COVID19: How Indian Women Were Worst Impacted By The Pandemic

Poonam Muttreja, Executive Director, Population Foundation of India talks about how the pandemic has impacted women.

By - Govindraj Ethiraj | 8 Nov 2020 5:36 AM GMT

The impact of the COVID19 pandemic was hard on women in India. Only 11% of girls across the country had access to smartphones, said Poonam Muttreja, Executive Director, Population Foundation of India. 

In an interview to DataBaaz, Poonam Muttreja talked about the impact of the pandemic on women, the difficulties they faced. Their health, education, and mental health also suffered. 

Muttreja said women were unable to take case of essential health services like family planning and unplanned pregnancies. "Which means India is going to have 26 million couples going through a pregnancy, without planning for it," she said.

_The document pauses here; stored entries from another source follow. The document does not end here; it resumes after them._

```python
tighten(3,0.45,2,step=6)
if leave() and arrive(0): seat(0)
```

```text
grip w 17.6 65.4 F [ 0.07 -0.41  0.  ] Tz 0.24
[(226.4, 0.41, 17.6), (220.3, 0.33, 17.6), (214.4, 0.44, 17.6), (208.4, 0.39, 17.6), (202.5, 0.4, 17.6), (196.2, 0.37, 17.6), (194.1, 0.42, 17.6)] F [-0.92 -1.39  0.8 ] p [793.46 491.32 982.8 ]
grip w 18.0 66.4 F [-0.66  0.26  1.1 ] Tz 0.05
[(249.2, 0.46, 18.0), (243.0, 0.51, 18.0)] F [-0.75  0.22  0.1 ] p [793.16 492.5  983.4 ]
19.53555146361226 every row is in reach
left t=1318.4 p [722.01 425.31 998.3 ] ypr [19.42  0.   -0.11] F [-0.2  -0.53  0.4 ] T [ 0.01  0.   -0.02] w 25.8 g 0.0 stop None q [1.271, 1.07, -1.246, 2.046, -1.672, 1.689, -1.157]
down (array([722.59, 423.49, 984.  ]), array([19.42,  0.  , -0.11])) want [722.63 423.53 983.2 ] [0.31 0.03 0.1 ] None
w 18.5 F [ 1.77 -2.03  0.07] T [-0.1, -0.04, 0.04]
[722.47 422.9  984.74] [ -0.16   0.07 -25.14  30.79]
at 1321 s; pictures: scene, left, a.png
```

One of the other major issues faced by women amidst the lockdown were rising cases of domestic violence. Women had no way to escape and were virtually locked in with their perpetrator.

Muttreja said, "Often, women go to their parents' house, or friends house, or neighbourhood something but in this situation they were captured in captivity with their perpetrators."

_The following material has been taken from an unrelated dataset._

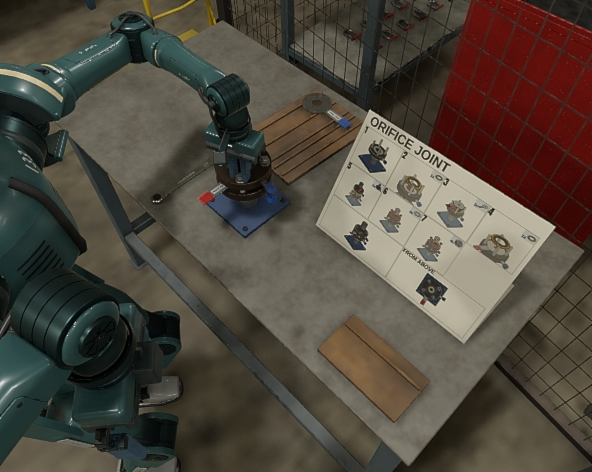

Edited excerpts of the interview below. 

A broader question first, we are now eight months into COVID 19 and also into some form of lockdown or the other. This has had a tremendous impact on homes, particularly on women both in rural as well as in urban India. What have you taken away?

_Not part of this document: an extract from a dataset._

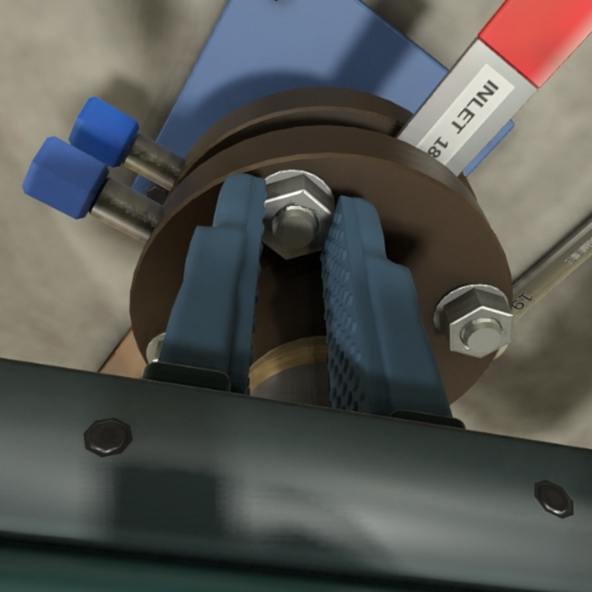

You know first of all, all the essential services that women use much more because of their reproductive, sexual and other aspects of their biology have got completely neglected. So, the demand for family planning services has gone down. Women are scared to go to health facilities but the facilities are also not providing help to women on let us say contraception. Which means India is going to have 26 million couples are going to go through a pregnancy, without planning for it.

Second, women you know are the ones responsible for a child's health-immunisation for instance. Immunisation rates went down by close to 25%. Women and girls, the burden of work in the households whether urban or rural increased dramatically. This is because husbands, parents, inlaws, children were at home and women had to fetch more food, more fuel, more water for the family. 

Third, violence against women and girls increased because women were locked in the house with the perpetrators of violence. And a lot of the frustration, I am afraid that men have, came out on both the women and the young girls. They were the victims, they could not go anywhere to report given the lockdown and they could not even move out to deflect the situation. Often, women go to their parents' house, or friends house, or neighbourhood something but in this situation they were captured in captivity with their perpetrators.

Fifth, girls because they began to do a lot more work at home, they are the ones who got the least even when there was education online, it was the girls who suffered more because the order of priority of even using smartphones, leave alone connectivity to Internet is father, then son, then mother, then daughter. So girls had very little access, only 11% of the girls across the country had any access at all. We did some studies and found that 80% of the girls, young girls we interviewed in Bihar needed support. They said they experienced tremendous anxiety throughout the lockdown.

Young girls are worried about two things that always happen when there are pandemics or disasters -- which is girls drop out of schools and there is early and forced marriage. There is also reports of slavery, selling young girls for the flesh trade and so on. So the story for girls is all this existed even before, family planning is a challenge, reproductive health, maternal health, immunisation is a challenge. So all these silent factors got exacerbated/exasperated. It got much worse for women and girls than men.

And finally cooking, cooking under resource constraints, where people have lost their jobs, where there is insecurity about the jobs, the burden falls on the women to feed, always women eat the last and the least. And here it was even meagre eating. So I would like to say that not only did their biological factors fail them, but in terms of mental well being, in terms of physical well being, their sexual and reproductive right which is access to family planning. And finally access to abortion.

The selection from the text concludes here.